Not much changes in the city. Crime is down, the streets are cleaner, but the bankers still high five each other over tables, still get drunk on cocktails at breakfast, still wave actual wads of money around and occasionally laugh in the faces of my waiters. This is still their world, and as far as they’re concerned it always will be. But the more time I spend looking out at this shimmering city, the more I find reassurance in the fact that all of this will one day be gone. Yesterday in a flash storm I watched as a tide of rainwater ran down Schermerhorn Street swallowing up parking restrictions painted on the side of the road, and I thought: one day nature will reclaim the earth, and none of the signs or superstitions that we use to insulate ourselves against the big questions will protect us. The great calamities of humanity fall into cracks of forgetting between the generations, and so we go on living in imaginary bubbles of security, convinced we can build towers so tall that they’ll never need to come down. But of course everything will have to come down.
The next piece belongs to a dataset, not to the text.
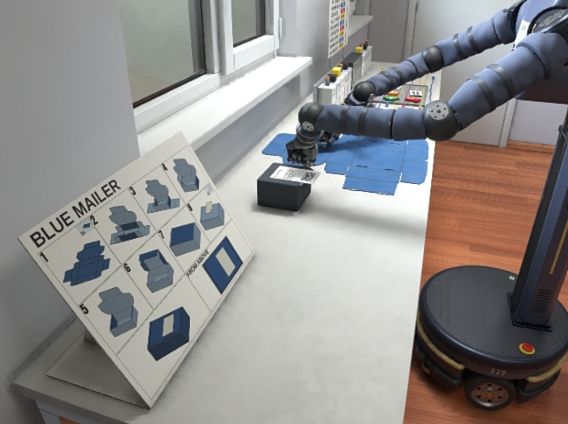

For all that, I seem to spend more and more time thinking about my childhood on Radio Row. Asim is gone now too, and in his absence I find myself endlessly replaying those summers: the water fights and fleeting schoolyard romances, the comic books and television shows and the magic tricks Dad used to goof up after dinner to make us laugh. Recently I’ve started dreaming that I’m standing on top of the tower, looking over the edge at a point where the ribbed metal disappears in an enormous drift of cotton cloud, and in the dream I know that if I leap into the void I’ll vanish in that cloud and reappear in the old neighbourhood, Mom and Dad and Asim waiting for me at the table as I run home to dinner through darkening streets, the dusk sky purple. I know how silly it sounds – the wandering mind of a lonely old man – but I always wake from those dreams feeling like everything is going to work out fine.